Wednesday, July 27, 2005

Reform Campaign Finance Reform

"Politics is supposed to be the second oldest profession. I have come to realize that it bears a very close resemblance to the first."

Ronald Reagan - 1977

The free choice of private individuals and organizations to support candidates for public office is intrinsic to the very nature of representative democracy. Any private entity must be permitted to donate its time, labor and capital to the candidate of its choice. While no one who believes in democracy would advocate limiting the amount of time or effort private individuals or organizations may contribute to political candidates or their parties, well intentioned but erroneous reformers have made strenuous efforts to severely limit their monetary contributions.

These attempts have proven to be extremely problematic for two reasons. First, they have been largely ineffectual. In the spirit of the post-Watergate reforms, Congress amended the Federal Election Campaign Act in 1974 by limiting the amount of money individuals and organizations could donate to candidates for federal office. By employing unregulated "soft money" and bundled campaign contributions, however, candidates, their parties, and a myriad of special interest groups have circumvented these and subsequent restrictions. As a result, the Congress passed the McCain-Feingold/Shays-Meehan Campaign Finance Reform Bill and President Bush signed it into law on March 27, 2002. Although this law limits the amount of soft money individuals and organizations may contribute and increases the transparency of issue advertising, it actually doubles the amount of "hard money" contributions that may be bundled into purchasing influence.

Second, restrictions on political donations raise important constitutional issues by inhibiting the freedom of political expression within the public arena.
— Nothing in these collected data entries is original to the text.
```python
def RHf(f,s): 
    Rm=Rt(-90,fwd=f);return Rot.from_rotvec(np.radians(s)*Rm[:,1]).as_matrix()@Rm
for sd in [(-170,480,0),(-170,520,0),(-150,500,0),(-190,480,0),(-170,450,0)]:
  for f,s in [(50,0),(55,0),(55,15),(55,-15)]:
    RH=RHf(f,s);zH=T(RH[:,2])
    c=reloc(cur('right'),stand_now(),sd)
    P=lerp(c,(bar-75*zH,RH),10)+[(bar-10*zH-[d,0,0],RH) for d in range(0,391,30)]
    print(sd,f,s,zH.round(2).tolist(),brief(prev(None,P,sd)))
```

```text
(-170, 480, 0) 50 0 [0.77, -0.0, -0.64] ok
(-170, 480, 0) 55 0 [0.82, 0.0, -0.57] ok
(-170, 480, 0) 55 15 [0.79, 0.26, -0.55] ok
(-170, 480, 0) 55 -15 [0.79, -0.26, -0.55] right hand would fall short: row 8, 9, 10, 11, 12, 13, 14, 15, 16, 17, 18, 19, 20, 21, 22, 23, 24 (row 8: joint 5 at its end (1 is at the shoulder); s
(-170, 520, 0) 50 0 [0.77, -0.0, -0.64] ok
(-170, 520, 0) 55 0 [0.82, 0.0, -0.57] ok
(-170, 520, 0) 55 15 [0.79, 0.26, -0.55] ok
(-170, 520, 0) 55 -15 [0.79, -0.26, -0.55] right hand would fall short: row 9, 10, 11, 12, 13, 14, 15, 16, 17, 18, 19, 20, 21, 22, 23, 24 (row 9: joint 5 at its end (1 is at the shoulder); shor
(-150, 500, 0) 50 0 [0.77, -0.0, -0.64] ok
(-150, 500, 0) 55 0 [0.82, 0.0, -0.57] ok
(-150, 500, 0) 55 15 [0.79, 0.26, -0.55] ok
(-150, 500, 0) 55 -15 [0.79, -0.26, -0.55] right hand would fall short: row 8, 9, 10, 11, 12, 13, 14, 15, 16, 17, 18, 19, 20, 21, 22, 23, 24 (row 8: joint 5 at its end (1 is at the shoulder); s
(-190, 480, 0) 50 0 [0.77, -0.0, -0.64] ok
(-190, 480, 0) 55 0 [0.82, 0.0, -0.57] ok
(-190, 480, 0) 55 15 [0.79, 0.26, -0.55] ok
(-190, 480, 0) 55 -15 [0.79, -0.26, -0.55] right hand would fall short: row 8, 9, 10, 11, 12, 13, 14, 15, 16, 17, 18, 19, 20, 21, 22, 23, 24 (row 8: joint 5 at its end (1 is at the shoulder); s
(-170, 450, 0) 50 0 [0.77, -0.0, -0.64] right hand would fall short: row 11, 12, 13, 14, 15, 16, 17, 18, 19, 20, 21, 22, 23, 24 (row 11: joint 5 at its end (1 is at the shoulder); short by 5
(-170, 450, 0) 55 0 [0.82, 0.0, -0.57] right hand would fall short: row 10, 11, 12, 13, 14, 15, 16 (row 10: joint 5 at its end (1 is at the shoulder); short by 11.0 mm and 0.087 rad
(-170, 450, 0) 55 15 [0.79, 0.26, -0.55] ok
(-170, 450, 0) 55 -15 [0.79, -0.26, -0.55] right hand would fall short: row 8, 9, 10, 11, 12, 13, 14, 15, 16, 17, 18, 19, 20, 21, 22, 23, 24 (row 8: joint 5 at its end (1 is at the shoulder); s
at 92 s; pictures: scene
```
Although most of the provisions of the Campaign Reform Act were upheld by the Supreme Court by a majority vote of five to four, as Justice Scalia wrote succinctly in his dissent in McConnell vs. FEC,
"… an attack upon the funding of speech is an attack upon speech itself."

Thus, both practice and theory compel opposition to recent congressional efforts to promulgate these futile and unconstitutional limitations upon the ability of individuals and organizations to express their political opinions by contributing their time, effort, or property to candidates for public office.

Because it plays a vital role in campaigns for public office, private capital has been, is and will be an essential element of the democratic process. Nevertheless, massive political contributions may be accompanied by an actual or tacit quid pro quo. In so doing they transmute from the expression of political opinion, which is protected by the First Amendment, to bribery, which is not.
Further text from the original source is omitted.